Scarface (Howard Hawks, 1932)

It’s strange to find Scarface absent from the AFI 100, though it was one of the 400 films nominated for inclusion and is featured on their list of Top 10 Gangster films. Along with Pubic Enemy and Little Caesar, Scarface is one of the most influential gangster pictures of the 1930’s, which is no doubt why Jonathan Rosenbaum sought to include it on his alternate 100. Prior to Scarface, I’d seen four of Hawks’s films (Bringing Up Baby, His Girl Friday, The Big Sleep, and Red River), so I was aware of his great versatility in terms of genre and adeptness with quick, witty dialogue. While I can’t claim to be a huge Hawks fan, his films are always been worth watching–practically unavoidable if you like Golden Age cinema.
Of course, you probably know the story already: gangster Tony Camonte, nicknamed Scarface, works his way up the crime ladder and isinevitably destroyed by his own greed and egotism. Scarface is played by Paul Muni, whose fascinating performance serves as the film’s center. His Tony Camonte is a brutish ape-like child, for whom violence elicits a sick joy. The perverseness of the character is heightened by a nearly incestuous concern for his sharp-talking sister (played by Ann Dvorak). The cast is rounded out by a variety of mostly solid players, including Boris Karloff as the rival gang boss Osgood Perkins (father of Anthony Perkins) as the Johnny Lovo, as the gang boss Scarface works under and will eventually overthrow. Karen Morley plays Lovo’s girl, Poppy. She is given little more to do than look pretty and act a bit tough, but the first meeting between Poppy and Scarface is mildly provocative for the period, as she is clearly Lovo’s unmarried kept mistress, introduced in nothing more than a silk slip.
At the time of its release, Scarface was provocative and violent enough that it did not pass muster with some regional censors. Several scenes were “cleaned up,” and an alternate ending was added, but Hawks and producer Howard Hughes were so unsatisfied with the results that they opted instead to show the original cut in cities with less strict censor boards. While the alternate ending included on the DVD punishes Camonte far more severely and leaves no question as to his immoral character, the original cut is not lacking in the overt moralization lacking in more recent gangster/crime films. The intro title card informs us that:
This picture is an indictment of gang rule in America and of the callous indifference of the government to this constantly increasing menace to our safety and our liberty.
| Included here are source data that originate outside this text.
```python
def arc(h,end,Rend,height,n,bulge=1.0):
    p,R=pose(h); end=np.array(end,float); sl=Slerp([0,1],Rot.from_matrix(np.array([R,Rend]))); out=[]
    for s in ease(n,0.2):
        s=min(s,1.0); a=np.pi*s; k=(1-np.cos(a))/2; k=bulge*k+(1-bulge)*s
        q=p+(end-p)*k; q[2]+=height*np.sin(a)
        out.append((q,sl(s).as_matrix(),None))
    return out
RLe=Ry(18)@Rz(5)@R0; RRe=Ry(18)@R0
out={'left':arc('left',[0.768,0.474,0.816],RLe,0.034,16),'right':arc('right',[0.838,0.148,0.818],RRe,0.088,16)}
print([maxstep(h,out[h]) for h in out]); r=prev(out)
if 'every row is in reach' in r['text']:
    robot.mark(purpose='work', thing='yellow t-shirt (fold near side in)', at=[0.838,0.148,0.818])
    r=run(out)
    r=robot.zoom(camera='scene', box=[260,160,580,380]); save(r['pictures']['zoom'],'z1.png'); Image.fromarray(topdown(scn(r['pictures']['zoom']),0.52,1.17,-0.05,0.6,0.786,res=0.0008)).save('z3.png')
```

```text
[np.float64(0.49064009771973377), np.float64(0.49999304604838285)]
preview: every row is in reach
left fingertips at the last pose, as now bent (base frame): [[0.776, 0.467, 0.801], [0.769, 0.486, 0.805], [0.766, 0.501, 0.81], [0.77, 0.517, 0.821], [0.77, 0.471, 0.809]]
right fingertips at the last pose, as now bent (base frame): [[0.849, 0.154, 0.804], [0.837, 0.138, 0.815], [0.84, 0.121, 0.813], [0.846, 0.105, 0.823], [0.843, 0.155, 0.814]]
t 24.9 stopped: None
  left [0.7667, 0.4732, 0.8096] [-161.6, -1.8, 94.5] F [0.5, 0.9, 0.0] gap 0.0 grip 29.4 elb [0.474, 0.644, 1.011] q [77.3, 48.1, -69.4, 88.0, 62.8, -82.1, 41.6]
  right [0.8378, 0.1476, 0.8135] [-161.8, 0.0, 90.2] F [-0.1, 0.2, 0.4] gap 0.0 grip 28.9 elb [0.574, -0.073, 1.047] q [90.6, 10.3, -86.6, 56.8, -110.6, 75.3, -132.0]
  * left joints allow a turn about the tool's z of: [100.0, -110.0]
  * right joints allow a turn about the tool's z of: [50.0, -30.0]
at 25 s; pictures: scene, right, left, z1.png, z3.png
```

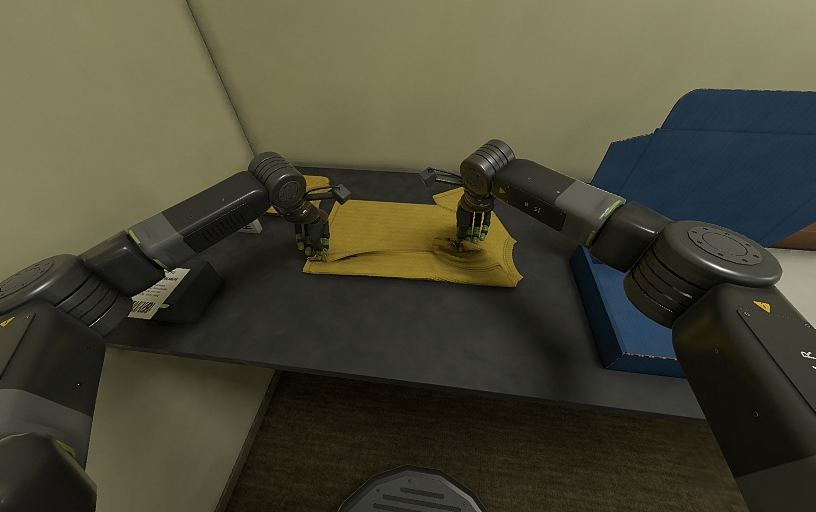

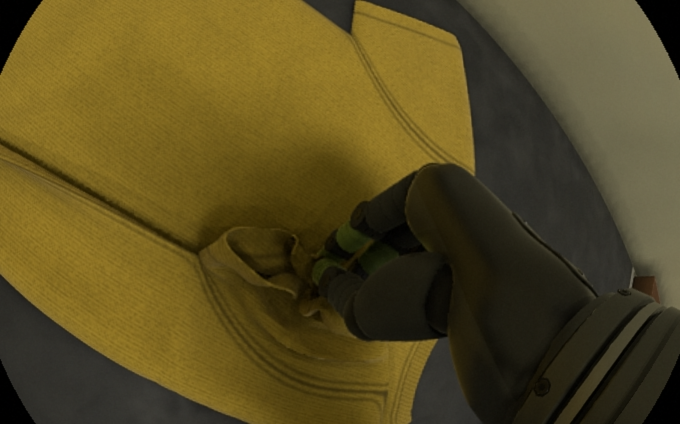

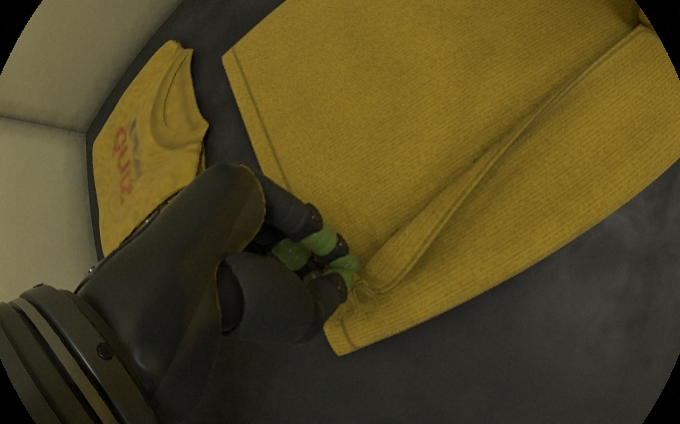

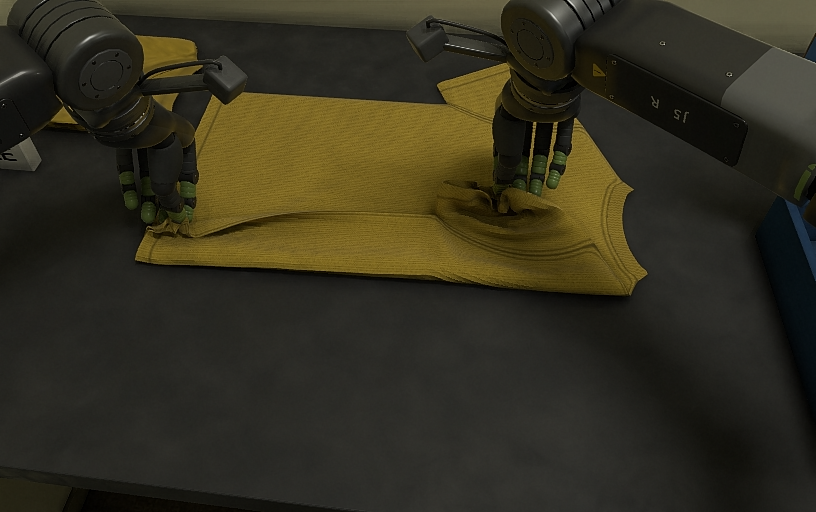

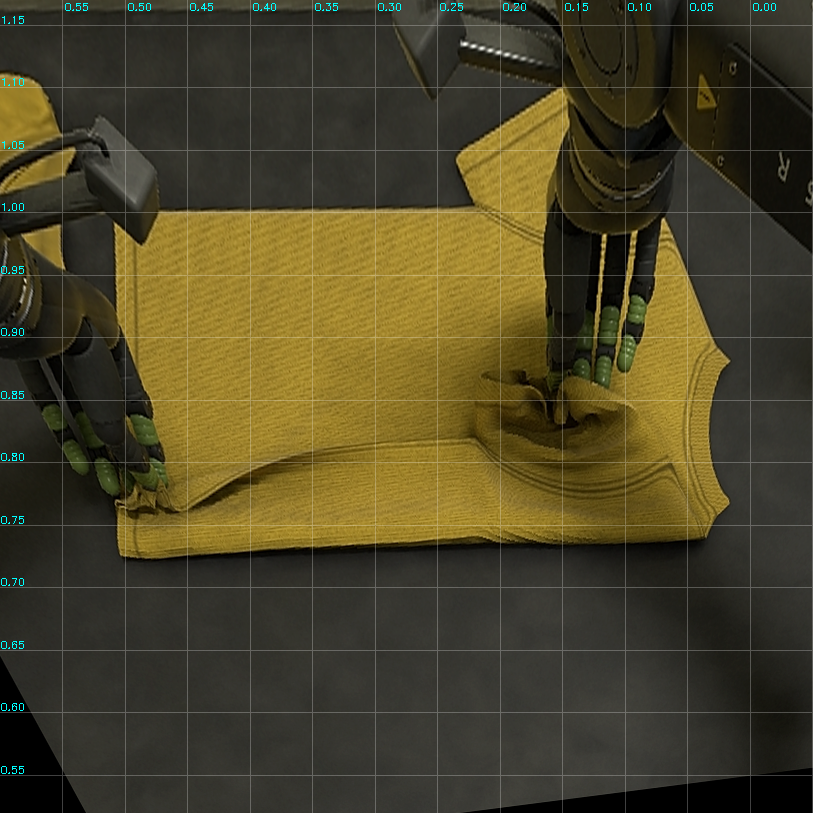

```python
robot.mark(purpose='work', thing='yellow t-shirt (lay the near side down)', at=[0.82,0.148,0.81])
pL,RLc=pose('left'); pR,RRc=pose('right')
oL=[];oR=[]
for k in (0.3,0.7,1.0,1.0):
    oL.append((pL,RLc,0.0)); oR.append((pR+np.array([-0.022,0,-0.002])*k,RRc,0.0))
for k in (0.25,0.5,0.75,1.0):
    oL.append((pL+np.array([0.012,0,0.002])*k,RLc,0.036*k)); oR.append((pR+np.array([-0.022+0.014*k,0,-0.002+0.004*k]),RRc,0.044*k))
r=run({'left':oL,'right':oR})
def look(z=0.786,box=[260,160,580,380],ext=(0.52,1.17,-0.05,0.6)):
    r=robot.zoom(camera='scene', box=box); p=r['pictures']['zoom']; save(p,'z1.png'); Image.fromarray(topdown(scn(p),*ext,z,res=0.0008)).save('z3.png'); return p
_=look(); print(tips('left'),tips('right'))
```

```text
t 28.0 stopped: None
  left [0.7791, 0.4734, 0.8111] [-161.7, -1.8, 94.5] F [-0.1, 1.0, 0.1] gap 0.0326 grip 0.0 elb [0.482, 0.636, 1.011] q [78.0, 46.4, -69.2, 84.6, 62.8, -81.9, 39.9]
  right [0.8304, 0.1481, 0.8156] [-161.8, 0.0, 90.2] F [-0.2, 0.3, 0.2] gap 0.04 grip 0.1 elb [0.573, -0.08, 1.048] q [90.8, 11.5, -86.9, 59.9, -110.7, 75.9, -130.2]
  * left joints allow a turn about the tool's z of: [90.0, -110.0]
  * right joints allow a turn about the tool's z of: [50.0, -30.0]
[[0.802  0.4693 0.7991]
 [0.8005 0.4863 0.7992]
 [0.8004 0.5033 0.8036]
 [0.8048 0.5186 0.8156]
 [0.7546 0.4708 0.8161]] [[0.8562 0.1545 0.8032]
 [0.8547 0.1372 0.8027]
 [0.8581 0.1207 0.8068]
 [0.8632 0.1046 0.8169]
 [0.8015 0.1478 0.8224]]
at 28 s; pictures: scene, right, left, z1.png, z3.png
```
A later conversation between the cops investigating and containing the gang war further bolsters this message, in addition to the characterization of Tony Camonte as an overgrown and egotistical child with a big gun responsible for his own downfall. Yet the film was (and, among some, continues to be) controversial for its realistic, at times fun, depiction of violence. Hawks’ gritty, ambivalent approach to the violence is much of what speaks to the contemporary viewer, in addition to its influence on filmmakers like Godard and Scorsese.
The violence and overall look of the film no doubt influenced the film noir of the 40’s and 50’s as well. Hawks makes brilliant use of light and shadow, particularly in the opening sequence in which we are introduced to Tony Camonte as only a shadow on the wall. The sequence leading up to Camonte’s death makes equally good use of chiaroscuro by way of police spotlight. Perhaps the most memorable image in the film is of the neon sign for a travel agency that reads “THE WORLD IS YOURS,” in which Camonte sees a reflection of his own desires, a dark shadow of the American Dream. Eventually, the sign serves as a blatant and ironic antithesis of those desires.

Despite the thin use of sound that plagues many films of the 30’s and the occasionally dated style of acting, Scarface is an engrossing film that transcends its age. I had not expected to like it quite as much as I did, but I came away quite impressed. Besides deserving its status as an influential classic, it’s an effectively ambivalent portrayal of both the glamor and foolishness of criminal culture in American society.